2.3 Understandings of the Shareholders. The Shareholders acknowledge, understand
and agree that:
(a) The certificate representing the CBQI Shares will bear a legend restricting
its transfer under Rule 144 of the Securities Act of 1933, as amended, and will
be issued solely in the name of the Shareholders.
<PAGE>
(b) The CBQI Shares have not been registered under the Securities Act of 1933,
as amended, or any applicable state law (collectively, the Securities Act);
further, the CBQI Shares may not be sold, offered for sale, transferred,
pledged, hypothecated or otherwise disposed of except in compliance with the
Securities Act; further, CBQI has no obligation, and does not intend, to cause
the CBQI Shares to be registered under the Securities Act, or to comply with any
exemption under the Securities Act that would permit a sale or sales of all or
any portion of the CBQI Shares; further, the legal consequences of the foregoing
mean that the Shareholders must bear the economic risk of the investment in the
CBQI Shares for an indefinite period of time; and, further, if the Shareholders
desire to sell or transfer all or any part of the CBQI Shares within the
restricted period, CBQI may require the Shareholders' counsel to provide a legal
opinion that the transfer may be made without registration under the Securities
Act.
(c) No federal or state agency has made any findings or determination as to the
fairness of an investment in CBQI, or any recommendation or endorsement of this
investment.
(d) There is presently only an extremely limited market for the CBQI Shares and
no market may exist in the future for any sale or sales of all or any portion
thereof.
(e) Their commitments to investments that are not readily marketable are not
disproportionate to their net worth, and their investment in the CBQI Shares
will not cause such overall commitment to become excessive.

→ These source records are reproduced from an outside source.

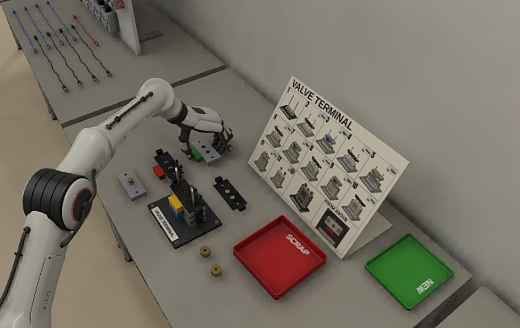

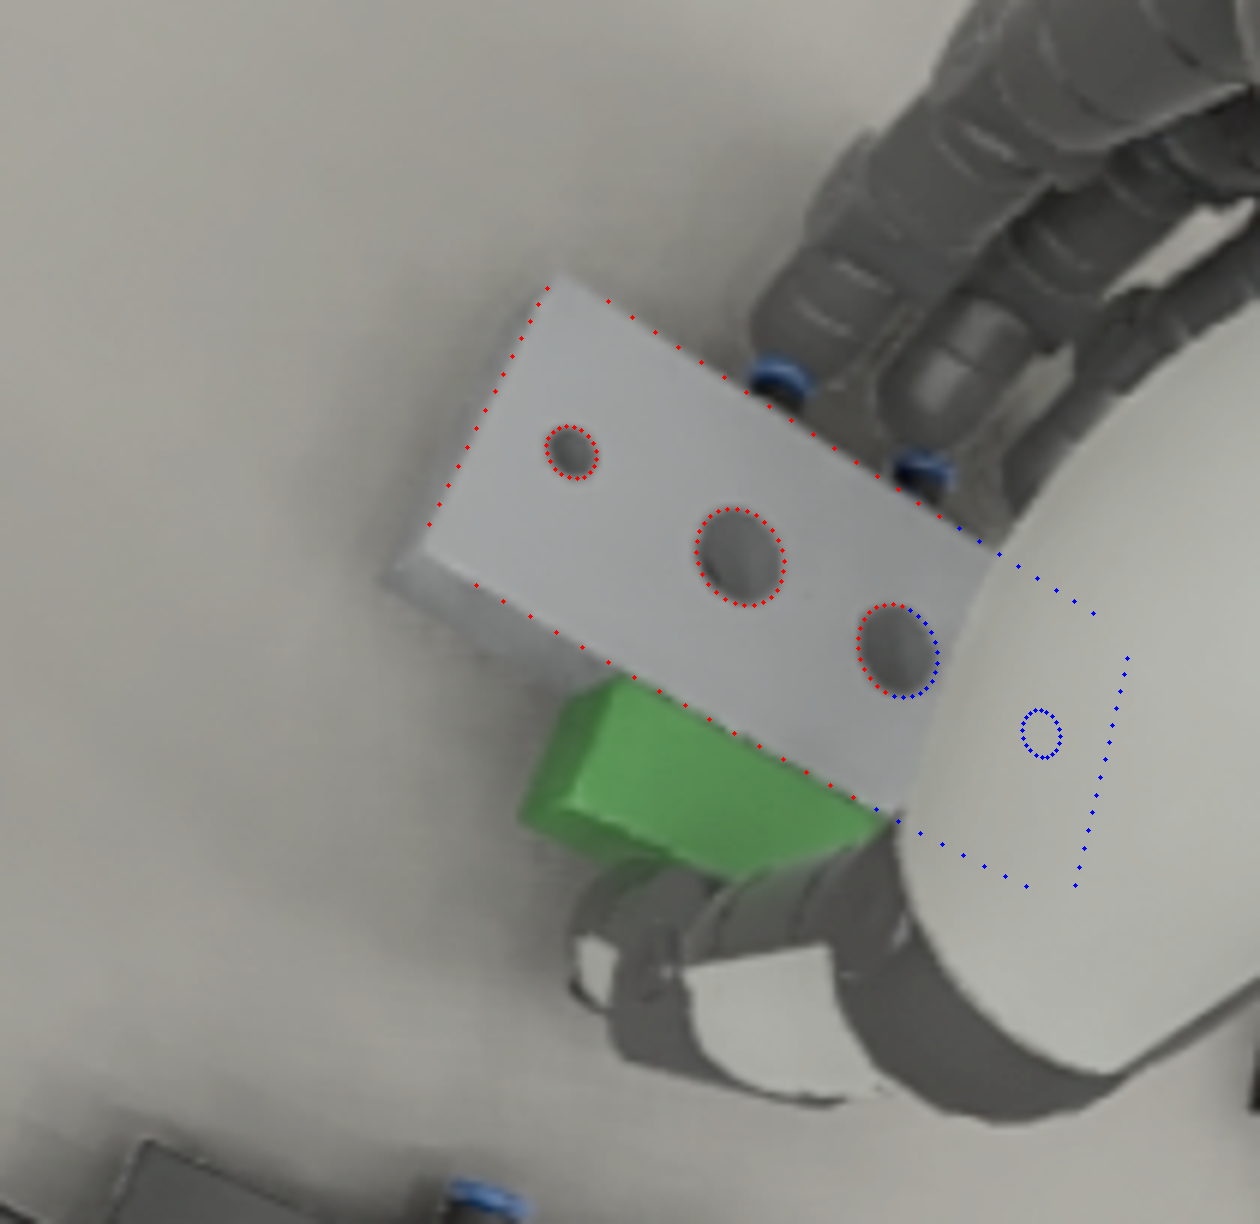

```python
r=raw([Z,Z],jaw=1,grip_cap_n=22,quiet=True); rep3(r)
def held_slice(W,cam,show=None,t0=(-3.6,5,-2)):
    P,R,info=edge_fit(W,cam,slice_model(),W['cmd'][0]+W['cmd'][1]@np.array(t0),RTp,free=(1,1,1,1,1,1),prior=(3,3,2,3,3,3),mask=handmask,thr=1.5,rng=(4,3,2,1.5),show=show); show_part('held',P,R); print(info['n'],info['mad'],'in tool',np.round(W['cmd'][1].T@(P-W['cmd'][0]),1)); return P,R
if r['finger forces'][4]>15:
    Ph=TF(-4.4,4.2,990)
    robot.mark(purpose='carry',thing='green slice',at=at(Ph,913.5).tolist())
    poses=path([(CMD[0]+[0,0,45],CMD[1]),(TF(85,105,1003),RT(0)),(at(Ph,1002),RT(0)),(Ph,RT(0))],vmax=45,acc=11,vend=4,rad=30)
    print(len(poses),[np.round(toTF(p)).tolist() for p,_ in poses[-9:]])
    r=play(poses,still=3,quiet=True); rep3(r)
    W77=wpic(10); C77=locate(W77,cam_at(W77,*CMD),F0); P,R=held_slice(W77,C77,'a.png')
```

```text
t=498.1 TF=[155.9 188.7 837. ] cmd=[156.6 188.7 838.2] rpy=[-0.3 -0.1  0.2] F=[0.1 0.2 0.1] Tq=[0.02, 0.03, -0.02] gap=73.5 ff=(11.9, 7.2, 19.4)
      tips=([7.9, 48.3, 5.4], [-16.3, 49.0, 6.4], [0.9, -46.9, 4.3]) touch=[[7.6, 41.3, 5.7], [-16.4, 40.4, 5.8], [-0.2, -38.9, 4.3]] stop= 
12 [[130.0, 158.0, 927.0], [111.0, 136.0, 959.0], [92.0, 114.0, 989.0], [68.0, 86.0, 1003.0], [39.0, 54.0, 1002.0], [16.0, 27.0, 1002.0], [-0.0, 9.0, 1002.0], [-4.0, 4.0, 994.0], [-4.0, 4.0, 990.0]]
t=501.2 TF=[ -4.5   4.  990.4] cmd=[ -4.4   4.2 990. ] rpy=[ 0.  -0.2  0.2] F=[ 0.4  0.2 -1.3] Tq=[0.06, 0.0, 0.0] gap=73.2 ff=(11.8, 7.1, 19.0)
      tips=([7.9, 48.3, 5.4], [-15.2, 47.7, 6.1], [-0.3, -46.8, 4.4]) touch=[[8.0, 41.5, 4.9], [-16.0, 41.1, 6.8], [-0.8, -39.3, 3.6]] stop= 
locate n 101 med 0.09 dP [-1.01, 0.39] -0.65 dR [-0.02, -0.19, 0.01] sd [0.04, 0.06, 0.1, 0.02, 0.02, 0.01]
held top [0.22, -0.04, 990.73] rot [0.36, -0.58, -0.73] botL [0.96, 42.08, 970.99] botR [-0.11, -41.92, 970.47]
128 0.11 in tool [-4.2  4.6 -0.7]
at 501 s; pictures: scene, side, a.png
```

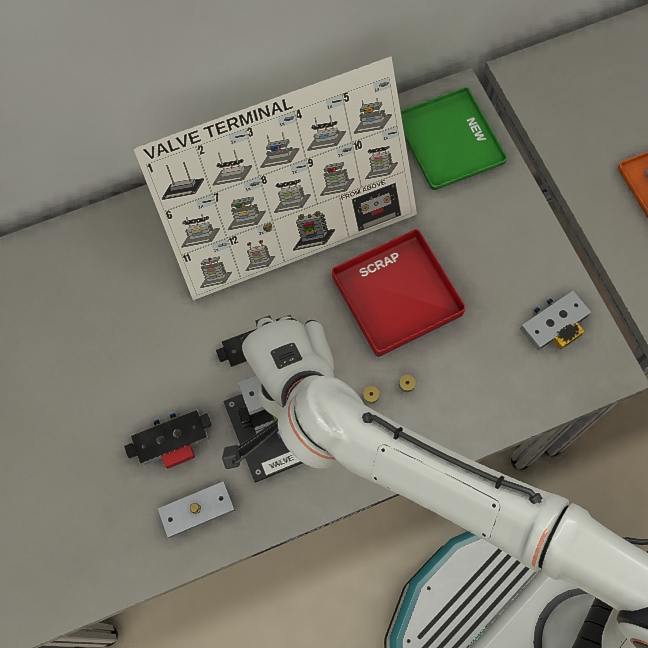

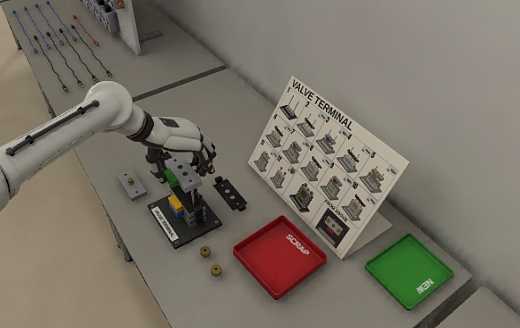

(f) They have the financial ability to bear the economic risks of this
investment, have adequate means of providing for their current needs, and have
no need for liquidity in this investment.
(g) They have evaluated the high risks of investing in the CBQI Shares and have
such knowledge and experience in financial and business matters in general and
in particular with respect to this type of investment that they are capable of
evaluating the merits and risks of an investment in the CBQI Shares.
(h) They have been given the opportunity to ask questions of and receive answers
from CBQI concerning the terms and conditions of this investment, and to obtain
additional information necessary to verify the accuracy of the information they
desired in order to evaluate their investment, and in evaluating the suitability
of an investment in the CBQI Shares have not relied upon any representations or
other information (whether oral or written) other than that furnished to them by
CBQI or the representatives of CBQI.
(i) They have had the opportunity to discuss with their professional, legal, tax
and financial advisers the suitability of an investment in the CBQI Shares for
its particular tax and financial situation and all information that they have
provided to CBQI concerning themselves and their financial position is correct
and complete as of the date set forth below.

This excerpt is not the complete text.